Sandra Strickland chapter 1 . 12/25/2012
I can't believe I hadn't reviewed it yet. I was such a timid dimwit when I started reading fanfiction.
This is a beautiful story. I'm glad you published the third in the series to come and reread your previous work.
After reading all this Christmas set I think I'll go back to read Learn to Fly again.
Congratulations for your writing and your talent. Merry Christmas an Happy New Year to you too.
lostinfantasy1493 chapter 1 . 7/25/2012
I love this! I LOVE IT! It's got to be one of the best Christmas fics I've ever read! I'm actually speechless. Nearly incoherent. Just... thank you.
LycoRogue chapter 1 . 12/29/2010
I just discovered this little chestnut. Very nice. I was a little lost at first about Eleanor and Rachel. I don't know if you used Rachel and Eleanor in other fanfics (I'm still going through your collection).

I greatly enjoyed the subtle Helga reference - especially the reference to Gertie calling Helga Eleanor Rosevelt in "Helga Sleepwalks" I just wish you did more with it, such as how Helga knew Arnold would visit his grandparents' graves on Christmas, or if she still holds a torch for the married Arnold.

One last thing... I believe they celebrated Independence Day on Thanksgiving ("Arnold's Thanksgiving") and Thanksgiving on Christmas ("Arnold's Christmas" - although in "Arnold's Thanksgiving" I think they shifted Thanksgiving to July...) Regardless, it was very nicely done with the fourth of july tie in
AdventureGirl6 chapter 1 . 12/22/2010
Very Cute! :)
Anonymous Latina chapter 1 . 12/22/2010
Hellerick Ferlibay chapter 1 . 1/3/2010
Whoah, the Mouse9! I remember you. It's great that you're still into the fandom.

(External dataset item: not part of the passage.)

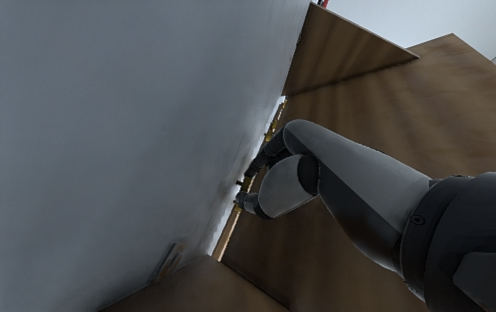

Great atmosphere. Sad, but very cosy.
J'aime ma vie chapter 1 . 12/27/2009
Ah, cute. I like where you're going with this. However, there are some grammatical and formatting errors in this story that you should look over.

Also, the title and summary of your fic says a lot about it; the more polished they both look, the better.

Your title should look more like this:

"Where Are You, Christmas?"

And your summary should read like this:

"Christmas has dramatically changed for Arnold. Has he lost his Christmas spirit for good?"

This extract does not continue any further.